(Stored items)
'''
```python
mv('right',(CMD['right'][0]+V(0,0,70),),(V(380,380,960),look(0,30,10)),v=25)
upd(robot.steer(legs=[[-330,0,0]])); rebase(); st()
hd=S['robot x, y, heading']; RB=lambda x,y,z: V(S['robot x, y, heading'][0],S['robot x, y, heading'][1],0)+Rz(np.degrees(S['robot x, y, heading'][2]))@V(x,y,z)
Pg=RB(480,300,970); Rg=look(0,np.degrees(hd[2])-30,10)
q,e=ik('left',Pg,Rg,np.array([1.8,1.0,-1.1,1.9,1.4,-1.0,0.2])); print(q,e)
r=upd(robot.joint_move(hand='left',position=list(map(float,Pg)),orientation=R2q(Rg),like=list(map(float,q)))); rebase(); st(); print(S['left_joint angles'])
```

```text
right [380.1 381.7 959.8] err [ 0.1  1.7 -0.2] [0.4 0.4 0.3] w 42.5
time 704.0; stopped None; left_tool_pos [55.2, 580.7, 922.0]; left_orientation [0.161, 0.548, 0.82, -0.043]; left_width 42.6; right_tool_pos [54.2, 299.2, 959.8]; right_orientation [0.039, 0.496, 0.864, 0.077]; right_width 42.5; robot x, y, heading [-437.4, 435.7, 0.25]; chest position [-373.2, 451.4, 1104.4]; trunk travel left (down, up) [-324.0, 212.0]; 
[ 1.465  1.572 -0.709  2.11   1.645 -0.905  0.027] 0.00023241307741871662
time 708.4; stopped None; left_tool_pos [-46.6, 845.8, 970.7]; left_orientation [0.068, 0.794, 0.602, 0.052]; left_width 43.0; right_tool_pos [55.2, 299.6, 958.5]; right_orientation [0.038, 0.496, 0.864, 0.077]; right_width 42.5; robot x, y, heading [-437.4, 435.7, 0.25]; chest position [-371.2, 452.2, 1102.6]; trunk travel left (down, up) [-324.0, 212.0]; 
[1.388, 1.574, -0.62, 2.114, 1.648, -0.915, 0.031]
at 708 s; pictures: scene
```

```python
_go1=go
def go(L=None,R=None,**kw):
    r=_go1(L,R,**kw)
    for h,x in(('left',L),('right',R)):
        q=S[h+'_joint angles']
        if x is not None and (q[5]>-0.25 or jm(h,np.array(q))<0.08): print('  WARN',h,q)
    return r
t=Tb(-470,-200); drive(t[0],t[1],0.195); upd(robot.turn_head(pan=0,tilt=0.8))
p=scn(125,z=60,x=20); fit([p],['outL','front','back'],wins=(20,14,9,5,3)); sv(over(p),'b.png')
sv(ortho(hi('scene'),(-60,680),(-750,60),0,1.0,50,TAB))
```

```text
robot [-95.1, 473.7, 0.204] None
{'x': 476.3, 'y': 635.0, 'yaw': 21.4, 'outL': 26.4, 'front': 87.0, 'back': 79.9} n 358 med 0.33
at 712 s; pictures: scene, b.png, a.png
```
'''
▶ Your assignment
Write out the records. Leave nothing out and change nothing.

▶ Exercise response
```python
mv('right',(CMD['right'][0]+V(0,0,70),),(V(380,380,960),look(0,30,10)),v=25)
upd(robot.steer(legs=[[-330,0,0]])); rebase(); st()
hd=S['robot x, y, heading']; RB=lambda x,y,z: V(S['robot x, y, heading'][0],S['robot x, y, heading'][1],0)+Rz(np.degrees(S['robot x, y, heading'][2]))@V(x,y,z)
Pg=RB(480,300,970); Rg=look(0,np.degrees(hd[2])-30,10)
q,e=ik('left',Pg,Rg,np.array([1.8,1.0,-1.1,1.9,1.4,-1.0,0.2])); print(q,e)
r=upd(robot.joint_move(hand='left',position=list(map(float,Pg)),orientation=R2q(Rg),like=list(map(float,q)))); rebase(); st(); print(S['left_joint angles'])
```

```text
right [380.1 381.7 959.8] err [ 0.1  1.7 -0.2] [0.4 0.4 0.3] w 42.5
time 704.0; stopped None; left_tool_pos [55.2, 580.7, 922.0]; left_orientation [0.161, 0.548, 0.82, -0.043]; left_width 42.6; right_tool_pos [54.2, 299.2, 959.8]; right_orientation [0.039, 0.496, 0.864, 0.077]; right_width 42.5; robot x, y, heading [-437.4, 435.7, 0.25]; chest position [-373.2, 451.4, 1104.4]; trunk travel left (down, up) [-324.0, 212.0]; 
[ 1.465  1.572 -0.709  2.11   1.645 -0.905  0.027] 0.00023241307741871662
time 708.4; stopped None; left_tool_pos [-46.6, 845.8, 970.7]; left_orientation [0.068, 0.794, 0.602, 0.052]; left_width 43.0; right_tool_pos [55.2, 299.6, 958.5]; right_orientation [0.038, 0.496, 0.864, 0.077]; right_width 42.5; robot x, y, heading [-437.4, 435.7, 0.25]; chest position [-371.2, 452.2, 1102.6]; trunk travel left (down, up) [-324.0, 212.0]; 
[1.388, 1.574, -0.62, 2.114, 1.648, -0.915, 0.031]
at 708 s; pictures: scene
```

```python
_go1=go
def go(L=None,R=None,**kw):
    r=_go1(L,R,**kw)
    for h,x in(('left',L),('right',R)):
        q=S[h+'_joint angles']
        if x is not None and (q[5]>-0.25 or jm(h,np.array(q))<0.08): print('  WARN',h,q)
    return r
t=Tb(-470,-200); drive(t[0],t[1],0.195); upd(robot.turn_head(pan=0,tilt=0.8))
p=scn(125,z=60,x=20); fit([p],['outL','front','back'],wins=(20,14,9,5,3)); sv(over(p),'b.png')
sv(ortho(hi('scene'),(-60,680),(-750,60),0,1.0,50,TAB))
```

```text
robot [-95.1, 473.7, 0.204] None
{'x': 476.3, 'y': 635.0, 'yaw': 21.4, 'outL': 26.4, 'front': 87.0, 'back': 79.9} n 358 med 0.33
at 712 s; pictures: scene, b.png, a.png
```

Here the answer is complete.